Sunday, August 28, 2005

I have returned and with a mesaage

Sorry I've been away so long. I've been very sick. I've also been facing a lot of problems. In fact these last frew weeks I thought my name was Job. I think this was the furthest down I've ever been in life. So I need to talk about what I leanred at this time:



On a spiriutal note. One of the hardest things in life is reliazing that God is not going to do it your way. When God let's things happen to you that you think are totally unfair, and you just have to say "Ok but he is God, he does sort of like, know best, even I don't see it." That's very humblilng. It's also very easy to fail the job test. You know how Job says some pretty hard things about God, but never cuses him to die? Job is a better Chritian than I am.

But alll one can do is reprent and keep trusting. Trust is the key. You have to be able to say as Job did, "even though he might slay me, yet will I trust him." That's real hard to do, espeicially when you think you are the victim of gross injustice. I'm not saying I'm better than atheits, because as I say, I failed the test.
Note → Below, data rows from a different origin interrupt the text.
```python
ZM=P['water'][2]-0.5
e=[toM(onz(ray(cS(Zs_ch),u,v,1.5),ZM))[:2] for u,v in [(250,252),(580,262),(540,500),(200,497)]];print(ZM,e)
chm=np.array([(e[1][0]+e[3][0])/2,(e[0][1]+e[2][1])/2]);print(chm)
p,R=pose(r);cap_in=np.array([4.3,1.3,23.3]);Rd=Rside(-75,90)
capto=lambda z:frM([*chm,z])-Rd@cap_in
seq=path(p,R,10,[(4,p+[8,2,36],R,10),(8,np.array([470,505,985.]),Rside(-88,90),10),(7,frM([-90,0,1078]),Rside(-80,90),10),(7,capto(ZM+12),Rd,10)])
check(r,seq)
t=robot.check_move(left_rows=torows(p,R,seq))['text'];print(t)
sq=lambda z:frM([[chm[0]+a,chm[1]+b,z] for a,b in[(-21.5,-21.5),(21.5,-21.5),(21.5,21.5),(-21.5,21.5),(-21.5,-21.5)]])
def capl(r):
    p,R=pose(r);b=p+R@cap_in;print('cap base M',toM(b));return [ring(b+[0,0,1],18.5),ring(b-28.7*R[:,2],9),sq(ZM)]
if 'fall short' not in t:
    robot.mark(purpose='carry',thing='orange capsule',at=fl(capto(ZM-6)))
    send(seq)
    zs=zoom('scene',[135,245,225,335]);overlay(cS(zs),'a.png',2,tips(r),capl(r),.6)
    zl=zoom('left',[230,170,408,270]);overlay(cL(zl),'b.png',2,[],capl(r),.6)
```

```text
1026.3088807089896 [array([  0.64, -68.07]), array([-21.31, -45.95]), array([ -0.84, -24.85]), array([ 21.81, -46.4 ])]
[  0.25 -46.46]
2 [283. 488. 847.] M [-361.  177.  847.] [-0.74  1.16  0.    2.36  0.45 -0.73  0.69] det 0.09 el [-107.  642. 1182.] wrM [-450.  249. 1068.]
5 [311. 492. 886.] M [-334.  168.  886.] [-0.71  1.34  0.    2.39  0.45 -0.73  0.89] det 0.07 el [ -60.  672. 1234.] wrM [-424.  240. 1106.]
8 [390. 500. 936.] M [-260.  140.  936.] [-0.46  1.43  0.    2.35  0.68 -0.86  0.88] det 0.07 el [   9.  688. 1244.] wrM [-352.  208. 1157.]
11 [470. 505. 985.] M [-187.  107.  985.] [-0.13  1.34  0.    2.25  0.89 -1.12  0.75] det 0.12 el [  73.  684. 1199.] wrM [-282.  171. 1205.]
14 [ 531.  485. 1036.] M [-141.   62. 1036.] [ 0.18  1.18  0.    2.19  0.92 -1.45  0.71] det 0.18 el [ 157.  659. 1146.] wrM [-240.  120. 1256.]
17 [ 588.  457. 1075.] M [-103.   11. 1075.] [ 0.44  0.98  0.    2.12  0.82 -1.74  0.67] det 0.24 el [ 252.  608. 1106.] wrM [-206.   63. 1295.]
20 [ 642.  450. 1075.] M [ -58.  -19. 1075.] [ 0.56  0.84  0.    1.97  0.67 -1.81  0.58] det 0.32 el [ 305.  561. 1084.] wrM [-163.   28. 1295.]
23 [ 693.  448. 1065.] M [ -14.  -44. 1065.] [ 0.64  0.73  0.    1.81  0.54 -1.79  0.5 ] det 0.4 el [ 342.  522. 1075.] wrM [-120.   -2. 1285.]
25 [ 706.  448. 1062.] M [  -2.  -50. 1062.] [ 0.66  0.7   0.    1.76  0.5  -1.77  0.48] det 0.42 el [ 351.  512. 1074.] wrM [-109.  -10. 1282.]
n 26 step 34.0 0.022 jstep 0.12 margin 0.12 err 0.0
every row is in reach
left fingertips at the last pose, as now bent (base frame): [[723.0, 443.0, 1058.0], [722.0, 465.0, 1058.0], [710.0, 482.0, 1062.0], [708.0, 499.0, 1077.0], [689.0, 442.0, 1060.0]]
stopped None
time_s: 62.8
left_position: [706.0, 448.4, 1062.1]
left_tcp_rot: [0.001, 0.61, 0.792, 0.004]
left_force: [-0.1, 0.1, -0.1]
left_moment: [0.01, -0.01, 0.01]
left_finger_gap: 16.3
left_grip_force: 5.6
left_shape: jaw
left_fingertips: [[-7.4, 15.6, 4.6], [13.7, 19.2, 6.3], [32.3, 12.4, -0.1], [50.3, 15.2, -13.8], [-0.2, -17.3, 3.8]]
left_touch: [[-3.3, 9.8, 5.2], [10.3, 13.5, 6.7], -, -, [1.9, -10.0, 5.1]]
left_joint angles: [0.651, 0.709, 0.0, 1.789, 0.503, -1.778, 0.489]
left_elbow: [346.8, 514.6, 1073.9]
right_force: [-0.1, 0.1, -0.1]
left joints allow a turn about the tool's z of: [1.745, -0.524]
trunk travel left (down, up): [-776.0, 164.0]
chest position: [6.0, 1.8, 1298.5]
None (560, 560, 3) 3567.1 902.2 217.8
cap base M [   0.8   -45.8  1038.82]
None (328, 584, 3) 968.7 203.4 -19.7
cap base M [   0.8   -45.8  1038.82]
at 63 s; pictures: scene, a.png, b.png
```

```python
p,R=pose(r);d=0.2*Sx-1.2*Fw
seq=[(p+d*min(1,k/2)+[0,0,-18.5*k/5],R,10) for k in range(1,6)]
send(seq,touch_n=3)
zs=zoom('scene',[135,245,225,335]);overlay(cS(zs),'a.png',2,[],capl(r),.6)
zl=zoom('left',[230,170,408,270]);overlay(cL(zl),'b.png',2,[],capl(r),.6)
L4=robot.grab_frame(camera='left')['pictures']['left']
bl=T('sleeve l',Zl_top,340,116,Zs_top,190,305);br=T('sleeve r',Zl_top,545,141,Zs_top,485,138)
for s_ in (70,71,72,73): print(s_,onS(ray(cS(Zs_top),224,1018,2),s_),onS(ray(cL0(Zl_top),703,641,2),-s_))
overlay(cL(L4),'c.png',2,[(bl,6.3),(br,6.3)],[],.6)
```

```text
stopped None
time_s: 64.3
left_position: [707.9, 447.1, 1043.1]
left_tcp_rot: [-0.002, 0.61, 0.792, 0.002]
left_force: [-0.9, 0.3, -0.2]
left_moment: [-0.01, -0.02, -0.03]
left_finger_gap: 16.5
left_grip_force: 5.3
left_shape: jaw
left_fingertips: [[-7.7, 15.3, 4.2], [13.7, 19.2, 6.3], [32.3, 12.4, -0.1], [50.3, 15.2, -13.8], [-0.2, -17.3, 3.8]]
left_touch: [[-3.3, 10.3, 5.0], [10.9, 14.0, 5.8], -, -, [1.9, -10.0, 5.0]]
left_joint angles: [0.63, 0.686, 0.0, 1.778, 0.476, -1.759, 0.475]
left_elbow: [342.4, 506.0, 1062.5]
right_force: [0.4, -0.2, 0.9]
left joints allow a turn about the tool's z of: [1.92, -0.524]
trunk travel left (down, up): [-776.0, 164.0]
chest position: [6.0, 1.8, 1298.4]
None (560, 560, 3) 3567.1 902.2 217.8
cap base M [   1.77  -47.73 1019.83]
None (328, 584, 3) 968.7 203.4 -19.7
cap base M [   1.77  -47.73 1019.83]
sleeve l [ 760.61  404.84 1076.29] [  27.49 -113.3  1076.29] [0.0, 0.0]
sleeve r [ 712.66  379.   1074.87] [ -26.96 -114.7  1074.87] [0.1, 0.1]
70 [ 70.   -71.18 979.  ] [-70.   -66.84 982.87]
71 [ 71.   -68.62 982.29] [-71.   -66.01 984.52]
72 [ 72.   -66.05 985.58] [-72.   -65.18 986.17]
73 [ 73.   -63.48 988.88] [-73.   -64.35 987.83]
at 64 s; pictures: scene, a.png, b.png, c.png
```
But I think there is something about that taht is the real line between those who have faith and those who become atheists.

there's some line at which one group is willing to step out on trust and the other is not. but it's very had to trust when one feels that things are unfair. Trust is an active process. One must acitvely decide to trust. Many people think these thigns are just gifts that fall upon us from heaven, but no, trust requires a pro-active committment. Facing that kind of test is just par for the spiriutal course. Jesus tells us "in the world you will have tribulation, but be of good cheer, I have overcome the world."

I'll let God worry about the sheep and the goats.